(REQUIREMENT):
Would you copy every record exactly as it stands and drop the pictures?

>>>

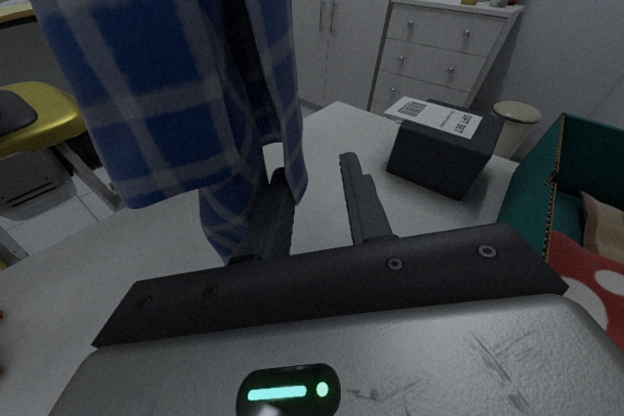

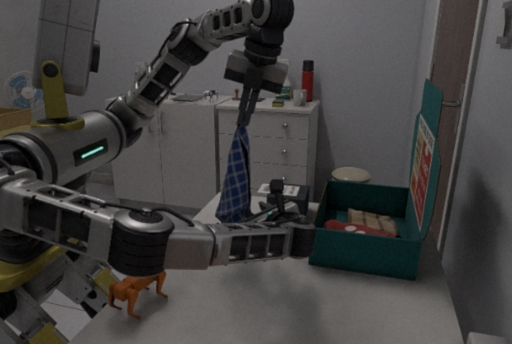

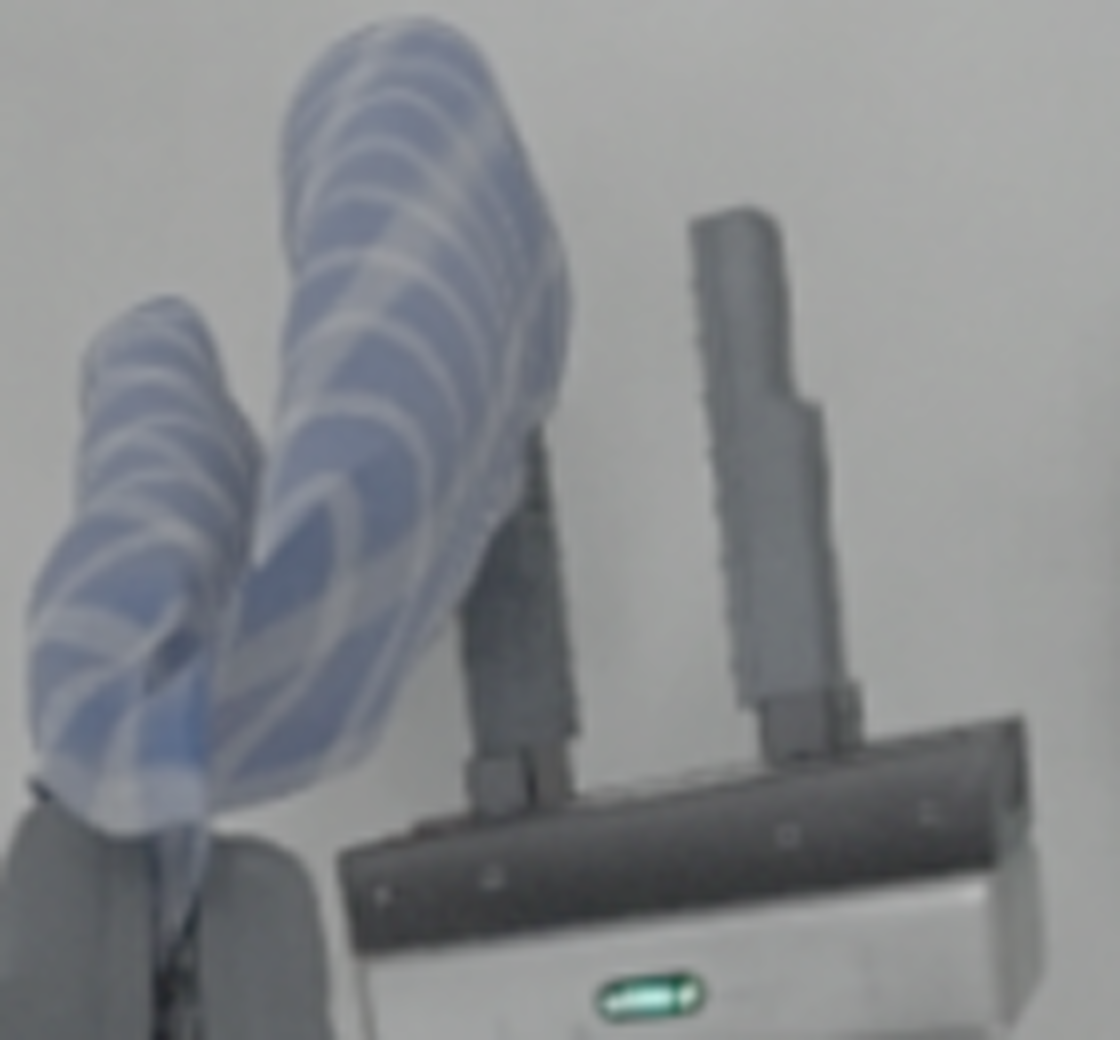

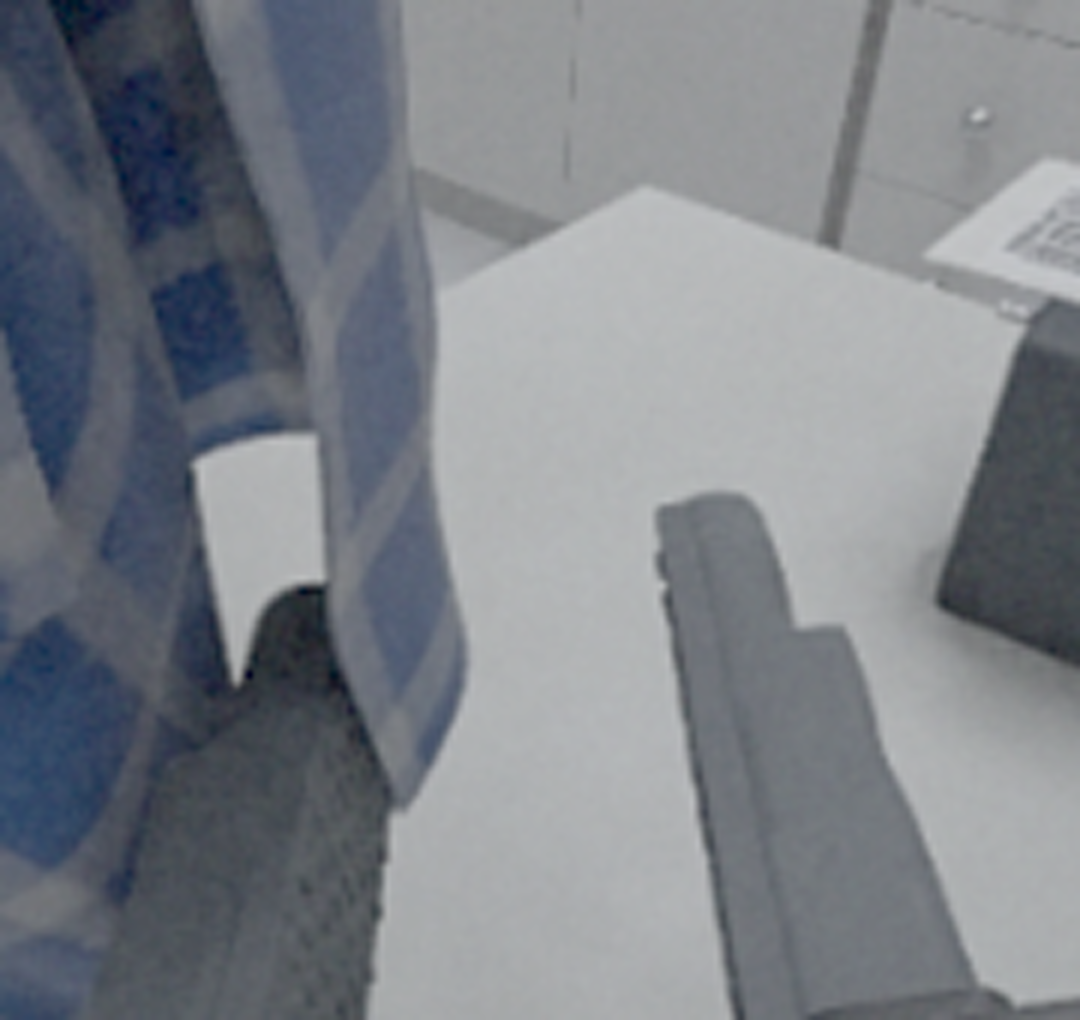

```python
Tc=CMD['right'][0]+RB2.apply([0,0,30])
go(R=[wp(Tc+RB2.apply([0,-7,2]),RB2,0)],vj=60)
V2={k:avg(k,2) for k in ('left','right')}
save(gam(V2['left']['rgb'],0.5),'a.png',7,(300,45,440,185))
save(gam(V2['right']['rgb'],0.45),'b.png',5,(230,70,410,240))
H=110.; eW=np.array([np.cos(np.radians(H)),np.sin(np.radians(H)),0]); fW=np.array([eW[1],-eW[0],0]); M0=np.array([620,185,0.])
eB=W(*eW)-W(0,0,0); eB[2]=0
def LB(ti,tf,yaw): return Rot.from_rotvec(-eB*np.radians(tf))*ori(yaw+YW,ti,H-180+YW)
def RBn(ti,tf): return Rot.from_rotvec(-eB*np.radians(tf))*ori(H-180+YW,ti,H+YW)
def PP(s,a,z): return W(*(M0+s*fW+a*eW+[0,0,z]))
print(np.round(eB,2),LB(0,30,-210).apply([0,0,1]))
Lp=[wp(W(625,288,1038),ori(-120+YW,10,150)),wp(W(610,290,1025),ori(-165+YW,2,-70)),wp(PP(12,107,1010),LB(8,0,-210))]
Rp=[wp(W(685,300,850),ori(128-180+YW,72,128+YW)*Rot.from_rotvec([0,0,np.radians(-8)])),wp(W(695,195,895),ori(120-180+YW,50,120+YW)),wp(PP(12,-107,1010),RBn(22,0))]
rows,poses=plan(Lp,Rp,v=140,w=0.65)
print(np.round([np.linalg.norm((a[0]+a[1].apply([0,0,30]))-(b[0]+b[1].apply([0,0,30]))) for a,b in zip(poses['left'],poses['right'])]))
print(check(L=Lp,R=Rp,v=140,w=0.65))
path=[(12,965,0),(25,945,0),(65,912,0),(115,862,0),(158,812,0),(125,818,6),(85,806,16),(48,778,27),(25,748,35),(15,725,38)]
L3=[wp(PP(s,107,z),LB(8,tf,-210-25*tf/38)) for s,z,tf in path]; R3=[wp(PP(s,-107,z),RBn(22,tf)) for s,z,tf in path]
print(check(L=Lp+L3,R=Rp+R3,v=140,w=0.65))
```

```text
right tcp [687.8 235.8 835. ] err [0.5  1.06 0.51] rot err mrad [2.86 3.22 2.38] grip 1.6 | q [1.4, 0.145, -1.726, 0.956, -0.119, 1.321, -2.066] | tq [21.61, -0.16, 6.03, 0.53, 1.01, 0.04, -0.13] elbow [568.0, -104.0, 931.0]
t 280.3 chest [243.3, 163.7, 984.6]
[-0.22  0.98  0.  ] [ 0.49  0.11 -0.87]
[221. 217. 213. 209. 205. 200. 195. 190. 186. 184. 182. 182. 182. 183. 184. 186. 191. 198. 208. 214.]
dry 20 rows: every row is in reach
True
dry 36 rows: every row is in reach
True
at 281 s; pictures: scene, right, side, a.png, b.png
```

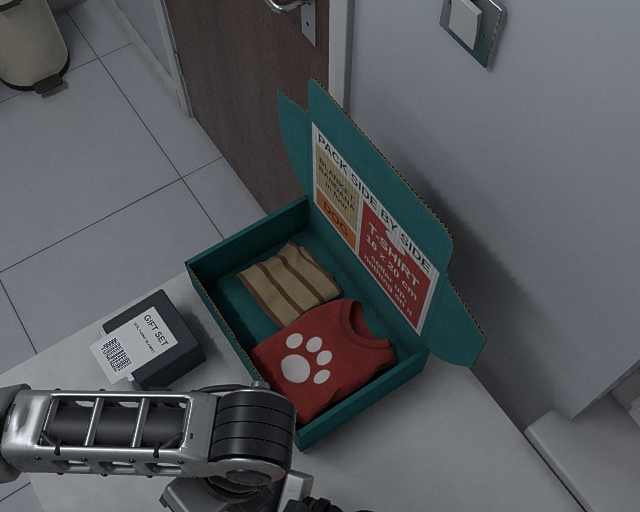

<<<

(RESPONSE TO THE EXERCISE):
```python
Tc=CMD['right'][0]+RB2.apply([0,0,30])
go(R=[wp(Tc+RB2.apply([0,-7,2]),RB2,0)],vj=60)
V2={k:avg(k,2) for k in ('left','right')}
save(gam(V2['left']['rgb'],0.5),'a.png',7,(300,45,440,185))
save(gam(V2['right']['rgb'],0.45),'b.png',5,(230,70,410,240))
H=110.; eW=np.array([np.cos(np.radians(H)),np.sin(np.radians(H)),0]); fW=np.array([eW[1],-eW[0],0]); M0=np.array([620,185,0.])
eB=W(*eW)-W(0,0,0); eB[2]=0
def LB(ti,tf,yaw): return Rot.from_rotvec(-eB*np.radians(tf))*ori(yaw+YW,ti,H-180+YW)
def RBn(ti,tf): return Rot.from_rotvec(-eB*np.radians(tf))*ori(H-180+YW,ti,H+YW)
def PP(s,a,z): return W(*(M0+s*fW+a*eW+[0,0,z]))
print(np.round(eB,2),LB(0,30,-210).apply([0,0,1]))
Lp=[wp(W(625,288,1038),ori(-120+YW,10,150)),wp(W(610,290,1025),ori(-165+YW,2,-70)),wp(PP(12,107,1010),LB(8,0,-210))]
Rp=[wp(W(685,300,850),ori(128-180+YW,72,128+YW)*Rot.from_rotvec([0,0,np.radians(-8)])),wp(W(695,195,895),ori(120-180+YW,50,120+YW)),wp(PP(12,-107,1010),RBn(22,0))]
rows,poses=plan(Lp,Rp,v=140,w=0.65)
print(np.round([np.linalg.norm((a[0]+a[1].apply([0,0,30]))-(b[0]+b[1].apply([0,0,30]))) for a,b in zip(poses['left'],poses['right'])]))
print(check(L=Lp,R=Rp,v=140,w=0.65))
path=[(12,965,0),(25,945,0),(65,912,0),(115,862,0),(158,812,0),(125,818,6),(85,806,16),(48,778,27),(25,748,35),(15,725,38)]
L3=[wp(PP(s,107,z),LB(8,tf,-210-25*tf/38)) for s,z,tf in path]; R3=[wp(PP(s,-107,z),RBn(22,tf)) for s,z,tf in path]
print(check(L=Lp+L3,R=Rp+R3,v=140,w=0.65))
```

```text
right tcp [687.8 235.8 835. ] err [0.5  1.06 0.51] rot err mrad [2.86 3.22 2.38] grip 1.6 | q [1.4, 0.145, -1.726, 0.956, -0.119, 1.321, -2.066] | tq [21.61, -0.16, 6.03, 0.53, 1.01, 0.04, -0.13] elbow [568.0, -104.0, 931.0]
t 280.3 chest [243.3, 163.7, 984.6]
[-0.22  0.98  0.  ] [ 0.49  0.11 -0.87]
[221. 217. 213. 209. 205. 200. 195. 190. 186. 184. 182. 182. 182. 183. 184. 186. 191. 198. 208. 214.]
dry 20 rows: every row is in reach
True
dry 36 rows: every row is in reach
True
at 281 s; pictures: scene, right, side, a.png, b.png
```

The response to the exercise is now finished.